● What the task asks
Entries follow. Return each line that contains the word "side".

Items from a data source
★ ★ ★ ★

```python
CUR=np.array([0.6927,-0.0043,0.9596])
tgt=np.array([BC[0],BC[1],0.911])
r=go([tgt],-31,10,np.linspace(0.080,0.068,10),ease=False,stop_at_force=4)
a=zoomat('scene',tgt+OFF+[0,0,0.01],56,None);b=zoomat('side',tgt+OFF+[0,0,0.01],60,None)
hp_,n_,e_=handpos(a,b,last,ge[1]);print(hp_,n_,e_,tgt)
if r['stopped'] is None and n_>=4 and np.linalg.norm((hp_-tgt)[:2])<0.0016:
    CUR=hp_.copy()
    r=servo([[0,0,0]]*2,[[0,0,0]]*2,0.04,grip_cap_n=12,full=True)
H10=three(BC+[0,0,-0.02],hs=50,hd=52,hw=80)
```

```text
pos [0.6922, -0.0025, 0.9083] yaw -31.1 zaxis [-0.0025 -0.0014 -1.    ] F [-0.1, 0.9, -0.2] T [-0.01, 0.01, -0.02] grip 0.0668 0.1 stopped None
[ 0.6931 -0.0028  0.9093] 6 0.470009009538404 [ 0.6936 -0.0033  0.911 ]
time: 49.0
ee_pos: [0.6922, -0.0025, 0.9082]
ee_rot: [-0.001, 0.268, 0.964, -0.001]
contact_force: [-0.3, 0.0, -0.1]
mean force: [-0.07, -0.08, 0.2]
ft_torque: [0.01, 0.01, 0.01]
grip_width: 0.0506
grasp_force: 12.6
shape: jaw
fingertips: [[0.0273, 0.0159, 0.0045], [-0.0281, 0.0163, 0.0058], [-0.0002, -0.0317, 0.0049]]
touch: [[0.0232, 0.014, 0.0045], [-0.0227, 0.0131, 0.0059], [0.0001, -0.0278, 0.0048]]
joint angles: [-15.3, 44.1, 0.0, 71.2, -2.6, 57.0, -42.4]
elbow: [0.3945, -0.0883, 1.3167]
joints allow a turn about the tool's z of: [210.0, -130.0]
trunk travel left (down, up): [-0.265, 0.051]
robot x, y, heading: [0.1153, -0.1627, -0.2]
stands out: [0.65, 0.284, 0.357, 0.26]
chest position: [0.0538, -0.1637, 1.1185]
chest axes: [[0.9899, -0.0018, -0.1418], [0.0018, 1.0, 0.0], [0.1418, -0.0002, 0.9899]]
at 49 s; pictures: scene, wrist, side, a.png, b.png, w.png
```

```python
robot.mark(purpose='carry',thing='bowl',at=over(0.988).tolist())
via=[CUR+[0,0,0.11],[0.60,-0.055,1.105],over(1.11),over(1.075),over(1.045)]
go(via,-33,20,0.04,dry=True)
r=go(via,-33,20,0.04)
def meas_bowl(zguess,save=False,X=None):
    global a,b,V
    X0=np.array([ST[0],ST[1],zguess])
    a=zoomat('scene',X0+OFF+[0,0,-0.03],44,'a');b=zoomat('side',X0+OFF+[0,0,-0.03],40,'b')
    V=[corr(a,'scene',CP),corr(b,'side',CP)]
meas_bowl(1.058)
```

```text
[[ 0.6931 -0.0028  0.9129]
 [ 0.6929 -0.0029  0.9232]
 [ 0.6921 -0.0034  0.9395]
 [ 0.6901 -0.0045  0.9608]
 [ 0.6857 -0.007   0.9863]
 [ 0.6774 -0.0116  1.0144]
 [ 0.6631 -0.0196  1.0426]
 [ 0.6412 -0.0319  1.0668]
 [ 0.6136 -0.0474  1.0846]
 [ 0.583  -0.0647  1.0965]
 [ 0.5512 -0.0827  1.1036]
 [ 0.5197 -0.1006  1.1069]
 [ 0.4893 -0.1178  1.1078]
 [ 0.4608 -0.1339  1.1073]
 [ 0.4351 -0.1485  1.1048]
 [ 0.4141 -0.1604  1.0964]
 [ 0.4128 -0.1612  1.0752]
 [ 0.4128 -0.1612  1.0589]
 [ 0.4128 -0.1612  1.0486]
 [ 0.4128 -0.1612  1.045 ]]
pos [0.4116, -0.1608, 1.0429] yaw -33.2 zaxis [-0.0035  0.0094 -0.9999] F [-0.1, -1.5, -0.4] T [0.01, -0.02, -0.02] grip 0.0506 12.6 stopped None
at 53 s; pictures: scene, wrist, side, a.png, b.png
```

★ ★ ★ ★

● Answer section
a=zoomat('scene',tgt+OFF+[0,0,0.01],56,None);b=zoomat('side',tgt+OFF+[0,0,0.01],60,None)
at 49 s; pictures: scene, wrist, side, a.png, b.png, w.png
    a=zoomat('scene',X0+OFF+[0,0,-0.03],44,'a');b=zoomat('side',X0+OFF+[0,0,-0.03],40,'b')
    V=[corr(a,'scene',CP),corr(b,'side',CP)]
at 53 s; pictures: scene, wrist, side, a.png, b.png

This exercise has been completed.